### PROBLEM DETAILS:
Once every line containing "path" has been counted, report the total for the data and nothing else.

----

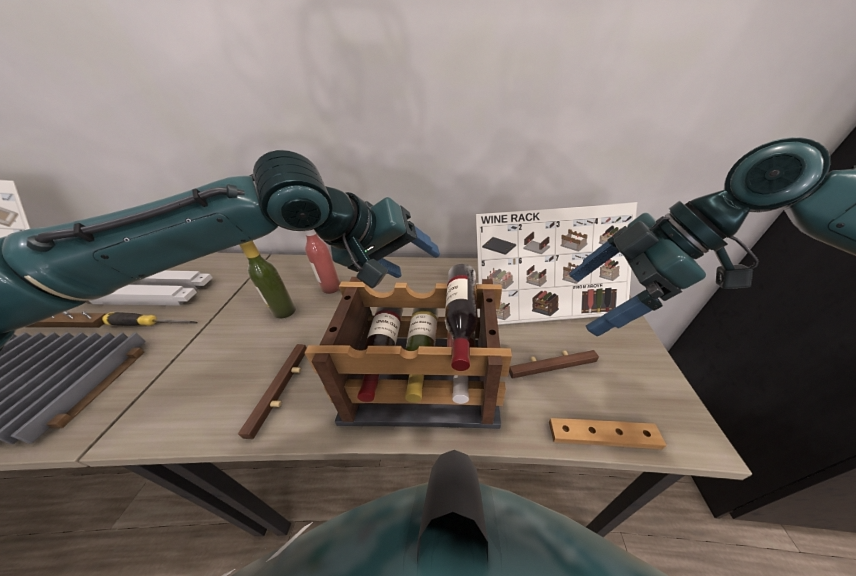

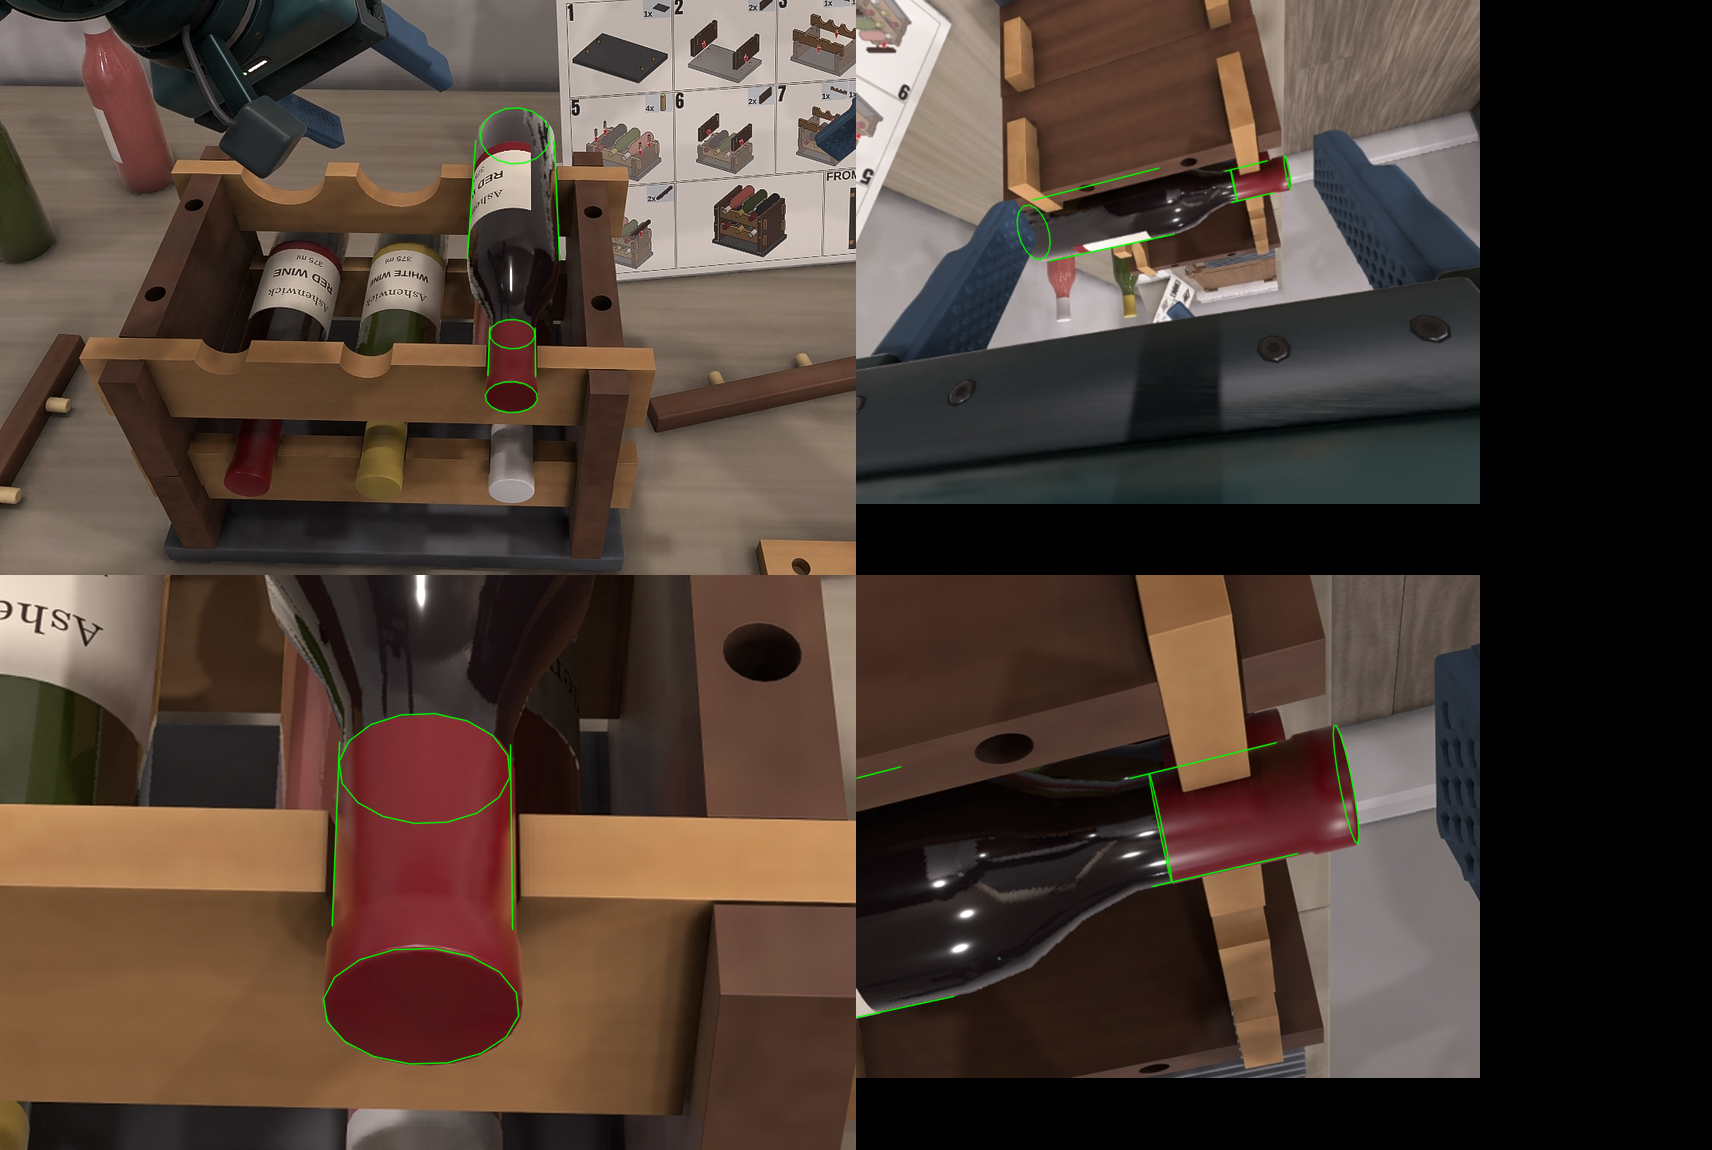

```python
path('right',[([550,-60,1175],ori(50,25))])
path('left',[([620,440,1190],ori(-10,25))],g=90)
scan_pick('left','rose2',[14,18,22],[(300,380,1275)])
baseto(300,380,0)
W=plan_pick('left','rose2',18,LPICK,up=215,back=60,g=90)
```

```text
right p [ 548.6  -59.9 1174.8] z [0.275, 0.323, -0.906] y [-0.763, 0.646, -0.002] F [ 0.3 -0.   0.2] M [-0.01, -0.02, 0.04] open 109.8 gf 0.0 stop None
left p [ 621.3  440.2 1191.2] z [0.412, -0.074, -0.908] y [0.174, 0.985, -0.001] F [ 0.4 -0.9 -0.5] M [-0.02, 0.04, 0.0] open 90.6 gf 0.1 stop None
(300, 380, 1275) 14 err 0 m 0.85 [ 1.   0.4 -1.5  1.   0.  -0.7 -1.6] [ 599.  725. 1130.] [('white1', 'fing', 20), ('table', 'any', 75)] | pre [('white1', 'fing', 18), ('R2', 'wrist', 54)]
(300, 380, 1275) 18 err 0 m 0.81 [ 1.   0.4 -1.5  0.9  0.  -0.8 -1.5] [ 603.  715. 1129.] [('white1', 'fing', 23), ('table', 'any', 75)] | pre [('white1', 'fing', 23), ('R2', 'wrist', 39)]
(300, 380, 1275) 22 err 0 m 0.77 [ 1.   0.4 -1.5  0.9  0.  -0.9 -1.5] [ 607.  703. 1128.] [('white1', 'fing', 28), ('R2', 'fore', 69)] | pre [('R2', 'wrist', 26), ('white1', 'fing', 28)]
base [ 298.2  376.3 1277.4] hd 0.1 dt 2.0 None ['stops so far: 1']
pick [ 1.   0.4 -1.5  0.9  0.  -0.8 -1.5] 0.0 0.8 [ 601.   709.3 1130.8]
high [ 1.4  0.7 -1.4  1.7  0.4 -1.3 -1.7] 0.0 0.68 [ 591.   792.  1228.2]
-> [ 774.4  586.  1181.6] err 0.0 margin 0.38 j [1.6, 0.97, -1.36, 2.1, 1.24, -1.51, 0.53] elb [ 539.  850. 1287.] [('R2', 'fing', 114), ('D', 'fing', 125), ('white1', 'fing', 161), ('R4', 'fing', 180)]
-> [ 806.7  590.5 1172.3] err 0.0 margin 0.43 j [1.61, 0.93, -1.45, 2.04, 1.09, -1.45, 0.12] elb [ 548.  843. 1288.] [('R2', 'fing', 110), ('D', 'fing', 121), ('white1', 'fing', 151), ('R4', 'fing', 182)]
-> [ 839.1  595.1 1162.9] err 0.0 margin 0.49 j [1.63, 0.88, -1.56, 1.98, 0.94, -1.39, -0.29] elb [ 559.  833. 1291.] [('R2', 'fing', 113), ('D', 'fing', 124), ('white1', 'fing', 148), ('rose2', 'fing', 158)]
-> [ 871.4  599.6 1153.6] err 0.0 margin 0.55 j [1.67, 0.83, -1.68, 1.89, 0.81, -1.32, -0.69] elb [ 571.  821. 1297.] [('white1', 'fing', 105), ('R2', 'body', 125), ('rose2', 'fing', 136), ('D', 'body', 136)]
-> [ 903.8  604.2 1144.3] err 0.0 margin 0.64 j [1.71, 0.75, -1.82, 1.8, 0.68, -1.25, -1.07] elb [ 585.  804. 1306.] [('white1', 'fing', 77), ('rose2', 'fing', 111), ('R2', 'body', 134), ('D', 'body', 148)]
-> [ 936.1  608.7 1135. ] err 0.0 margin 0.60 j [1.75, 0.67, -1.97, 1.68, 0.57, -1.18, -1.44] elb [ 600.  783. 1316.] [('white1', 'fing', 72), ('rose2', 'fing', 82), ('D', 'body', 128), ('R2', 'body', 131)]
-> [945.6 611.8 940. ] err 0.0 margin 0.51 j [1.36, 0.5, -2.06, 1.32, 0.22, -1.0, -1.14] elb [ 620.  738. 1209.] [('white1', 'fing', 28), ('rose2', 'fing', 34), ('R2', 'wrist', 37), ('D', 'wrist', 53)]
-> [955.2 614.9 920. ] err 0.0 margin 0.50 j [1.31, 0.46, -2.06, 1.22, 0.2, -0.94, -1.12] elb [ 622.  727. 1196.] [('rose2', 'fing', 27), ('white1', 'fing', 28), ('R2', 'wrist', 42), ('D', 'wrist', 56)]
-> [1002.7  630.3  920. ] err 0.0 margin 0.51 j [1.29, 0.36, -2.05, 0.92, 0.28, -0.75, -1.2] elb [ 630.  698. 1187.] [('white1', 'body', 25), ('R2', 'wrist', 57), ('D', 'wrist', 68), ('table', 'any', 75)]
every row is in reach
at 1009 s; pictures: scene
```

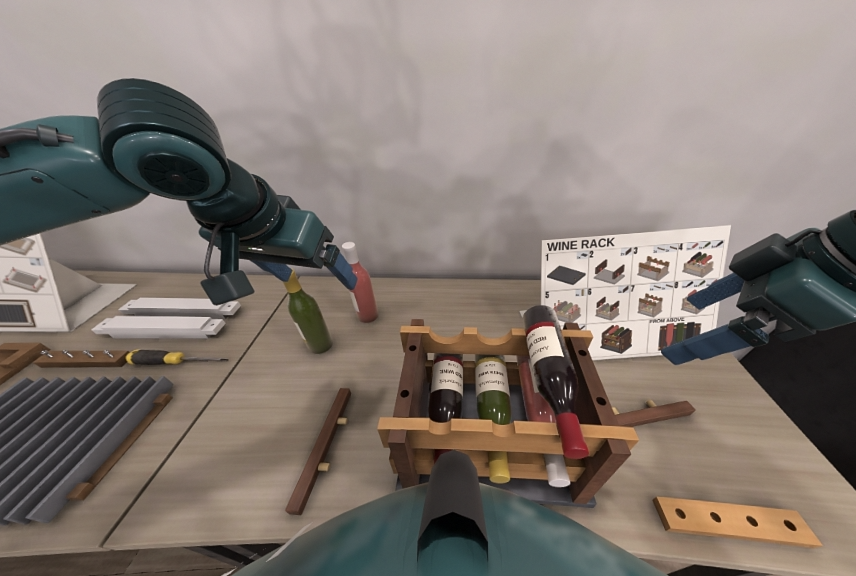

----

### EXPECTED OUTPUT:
2